LADIES THEY TALK ABOUT: Blu-ray (Warner Bros., 1933) Warner Archive
Hollywood’s pre-code era in
picture-making was particularly rife with hard-boiled dames, unapologetic for
their perceived lack of morals, scruples etc. and playing the ole boy’s club on
their own terms, often with ruthless sexual abandonment and a determination to
claw their way to the top, with convention and religious hang-ups be damned. It
made for excellent melodrama for sure and some highly entertaining and unique
movies where women were decidedly in the driver’s seat, not as America’s little
dumplings, the happy home-maker, or ‘his’ gal Friday, but darkly purposed vixens,
vipers or vengeful sluts with the proverbial axe to grind against all mankind.

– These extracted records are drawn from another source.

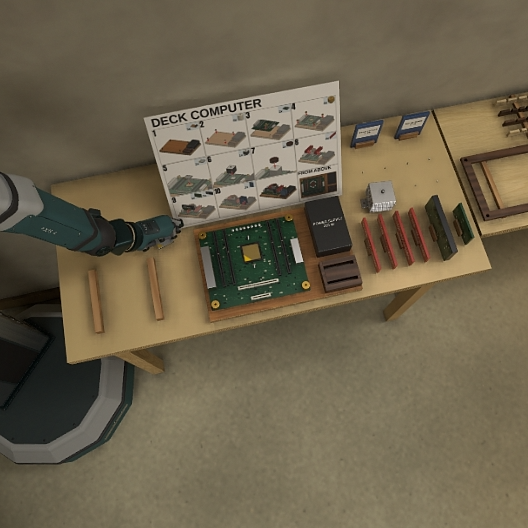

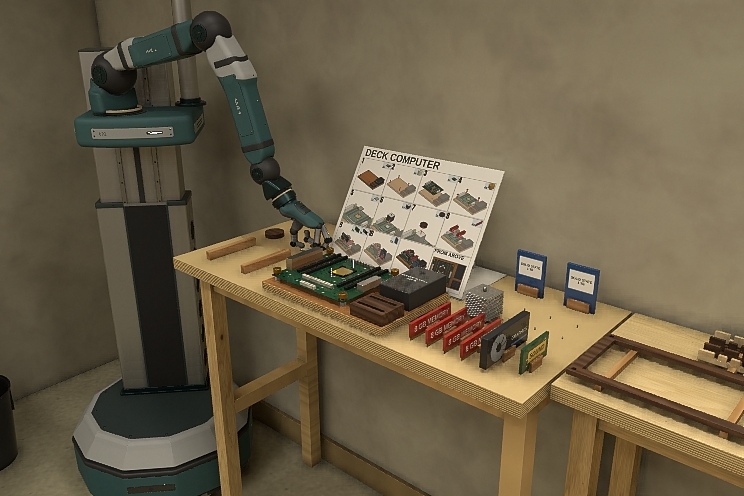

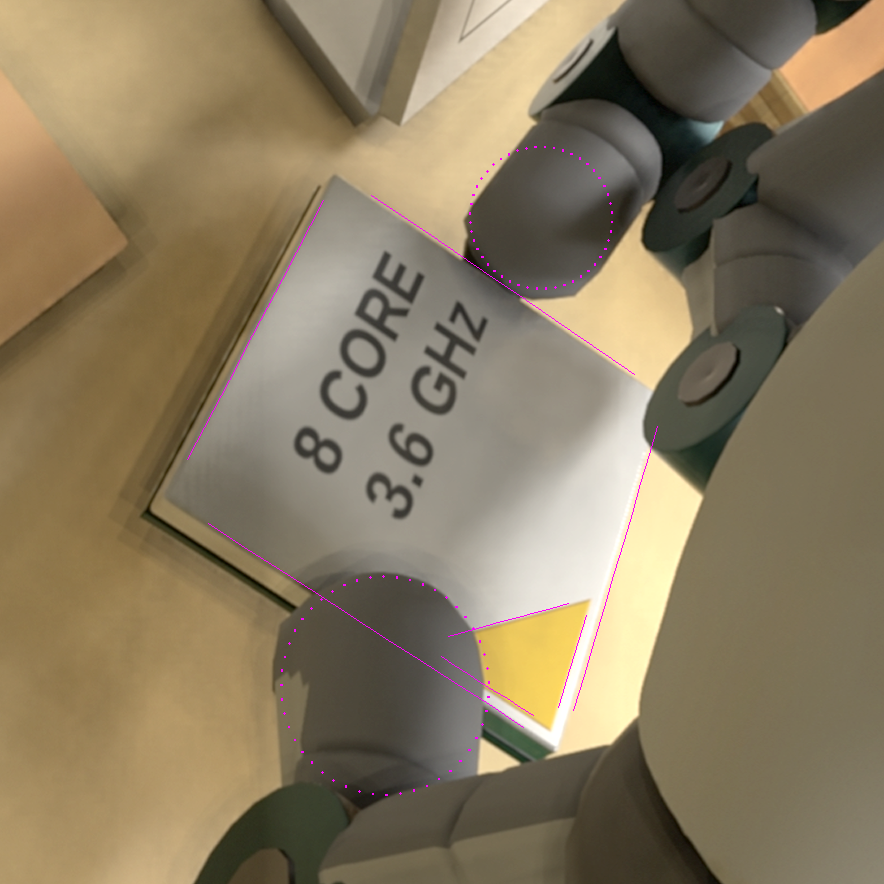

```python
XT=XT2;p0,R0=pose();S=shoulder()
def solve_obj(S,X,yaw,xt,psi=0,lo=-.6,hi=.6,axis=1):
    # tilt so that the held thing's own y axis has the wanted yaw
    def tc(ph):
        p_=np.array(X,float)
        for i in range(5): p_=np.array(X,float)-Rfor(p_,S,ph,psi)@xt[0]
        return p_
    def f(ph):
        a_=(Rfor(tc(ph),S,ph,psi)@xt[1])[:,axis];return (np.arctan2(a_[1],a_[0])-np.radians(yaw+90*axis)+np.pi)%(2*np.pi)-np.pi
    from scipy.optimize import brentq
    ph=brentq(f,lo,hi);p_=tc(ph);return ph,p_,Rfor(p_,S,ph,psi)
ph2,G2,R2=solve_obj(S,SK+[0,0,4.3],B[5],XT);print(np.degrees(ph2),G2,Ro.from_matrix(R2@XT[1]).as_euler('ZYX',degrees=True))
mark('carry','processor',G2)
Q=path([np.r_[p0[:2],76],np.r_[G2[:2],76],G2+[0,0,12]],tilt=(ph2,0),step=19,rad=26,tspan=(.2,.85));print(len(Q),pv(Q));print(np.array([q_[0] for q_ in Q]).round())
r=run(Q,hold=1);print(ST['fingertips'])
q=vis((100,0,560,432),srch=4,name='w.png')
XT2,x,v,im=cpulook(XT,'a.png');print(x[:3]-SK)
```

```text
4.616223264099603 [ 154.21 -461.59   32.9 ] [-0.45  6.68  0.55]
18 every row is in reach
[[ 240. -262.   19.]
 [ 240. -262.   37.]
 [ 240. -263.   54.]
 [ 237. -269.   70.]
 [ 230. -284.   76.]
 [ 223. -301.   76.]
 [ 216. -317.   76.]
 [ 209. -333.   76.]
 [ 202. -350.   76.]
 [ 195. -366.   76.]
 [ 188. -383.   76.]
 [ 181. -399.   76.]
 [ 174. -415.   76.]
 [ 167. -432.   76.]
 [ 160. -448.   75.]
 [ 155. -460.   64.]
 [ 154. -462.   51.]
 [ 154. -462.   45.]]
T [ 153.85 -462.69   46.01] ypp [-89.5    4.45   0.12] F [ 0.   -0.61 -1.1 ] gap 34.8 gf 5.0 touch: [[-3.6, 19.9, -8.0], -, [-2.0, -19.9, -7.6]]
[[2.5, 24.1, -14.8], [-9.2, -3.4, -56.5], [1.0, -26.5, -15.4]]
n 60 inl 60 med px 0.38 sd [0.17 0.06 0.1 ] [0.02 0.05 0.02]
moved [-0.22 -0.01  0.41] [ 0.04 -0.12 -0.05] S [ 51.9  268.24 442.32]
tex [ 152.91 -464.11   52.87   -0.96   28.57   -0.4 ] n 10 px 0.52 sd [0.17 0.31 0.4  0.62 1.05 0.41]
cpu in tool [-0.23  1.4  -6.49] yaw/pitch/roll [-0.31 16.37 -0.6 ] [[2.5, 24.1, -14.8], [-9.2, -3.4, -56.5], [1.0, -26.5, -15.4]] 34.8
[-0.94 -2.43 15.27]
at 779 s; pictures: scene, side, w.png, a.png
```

After the introduction of Hollywood’s self-governing code of ethics, these
daring departures for the ‘fairer sex’ dried up. A few actresses, like Joan
Crawford and Bette Davis, survived the deluge. However, even their gutsy
heroines were increasingly brought to heel and pay penitence for their wayward
behavior before the final reel. No such redemptive quality on tap in directors,
Howard Bretherton and William Keighley’s Ladies They Talk About (1933),
the story of Nan Taylor (Barbara Stanwyck) – not a gun moll but an active
participant in an otherwise all-male bank-robbery gang. Based on Dorothy
MacKaye and Carlton Miles play, Gangstress (a.k.a. Women in Prison),
Ladies They Talk About is a rather uncompromising portrait of that ‘tougher
than nails’ female who thinks like Cagney and reacts like Bogart. In men, such
details are reassessed as self-determination, hardcore, rugged toughness run
amuck. The female version merely gets distilled into ‘bitch virtuosity’. Sad,
in a way, but telling in others. And MacKaye ought to know, actually having
spent 10-months serving a 1-to-3-year sentence in San Quentin. The particulars
leading up to her incarceration are worth reconsidering: MacKaye, on trial for
her complicity in the murder of Paul Kelly with whom both she and her husband,
Ray Raymond were having an affair. Too bad for MacKaye, hubby was of the
jealous sort, to arrive at a particularly compromising moment. Raymond, violent
and alcohol-induced *no excuses, please) beat Kelly senseless about the head,
enough for him to expire from a brain hemorrhage several days later in
hospital. At trial, MacKaye had tried to obfuscate the bisexual nature of this
affair, laughably to infer Kelly might have died of ‘natural causes.’ It didn’t fly with the jury or the judge.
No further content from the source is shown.